The top of the dome had some pretty good views. To the front of the cathedral and now you can see actually see the bell tower.
The big church in the middle is Santa Croce, which we visited the next day.
The large tower to the right is Palazzo Vecchio, the town hall. To the right of it (the three arches) is the Uffizi. The Uffizi is right next to the Arno River, so the green hills you see in the background are across it.

After climbing the dome, I was pretty hot and thirsty, so I got a granita from an ice cream place across the street. As we were standing and eating/drinking, a gypsy woman came up to us to beg. I guess she didn't like my response because she ripped the cup out of my hands (and I had a firm grip on it!) and walked away. We just stared in shock. I was basically done with it, though, and already thinking of where to dispose of it, so thanks random gypsy woman, I guess.

On the way back to the hotel that evening we saw these sidewalk chalk artists working.

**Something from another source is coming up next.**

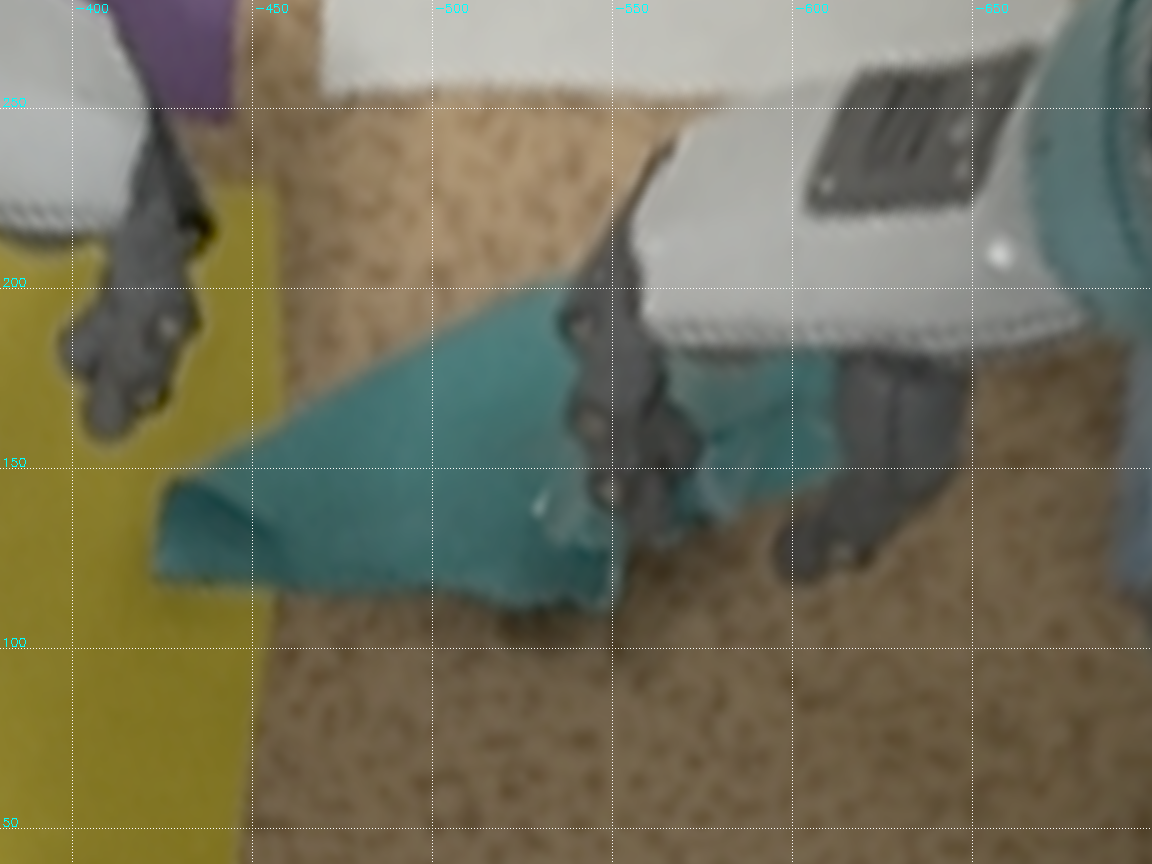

The next day, we got up early to go to the Uffizi. Since we hadn't reserved tickets weeks in advance (as every guide book will suggest), we were somewhat nervous about waiting in line for hours for nothing. The museum is supposed to open at 9AM. We got there at 8:45AM to find signs saying that due to a staff meeting, the museum would open at 10:30AM. The without-reservations line was probably about 100 at that time. If the museum had opened at the usual time, we probably could have been inside within an hour. We could have left and come back, of course, but the line would have continued to grow while we were gone (and I'd guess that maybe only 20% of the people in line realized that the museum would not open on time). So, in the end, we waited. And by the time, we made it into the museum, we had waited for 3 hours (yikes!).
The most famous pieces are probably Botticelli's The Primavera and The Birth of Venus. This work is also in the collection, although in a room so dim it was nearly impossible to see. We got the audio guides but found them rather disappointingly unenlightening.

The Uffizi is near Ponte Vecchio, a Medieval bridge crossing the Arno with shops built onto it. All the shops are jewelry stores. I took this picture from inside the museum, I think.
For tiny streets, there's a tiny public bus:

Afterwards, we went to the Basilica of Santa Croce.
They had a really cool audio guide (totally worth it), although we got there kind of late and had only time to hear the highlights. They were restoring parts of the church and here you can see them working on it as tourists wander past.
Santa Croce holds the tombs of many famous Italians, such as Rossini,
and Dante.
Afterwards, we crossed the river and went up Piazzale Michelangelo. Even though it's basically a parking lot with some benches and a railing, I guess it's known as the place to be because it was full of tourists and people hawking knock-off handbags. (We heard about it from another tourist in the line at the Uffizi. He warned us about the 'many, many steps' to get up there. Pshaw.) The views were excellent. In this one, you see the old city wall to the left, the Boboli Gardens behind that, then down the river to the west, with the Ponte Vecchio the first bridge you see.
And here's the view in another direction, lookin across the river, where the Ponte Vecchio is out of the frame to the left of the photo. Coming down from the hilltop, I took this photo crossing the river at sunset.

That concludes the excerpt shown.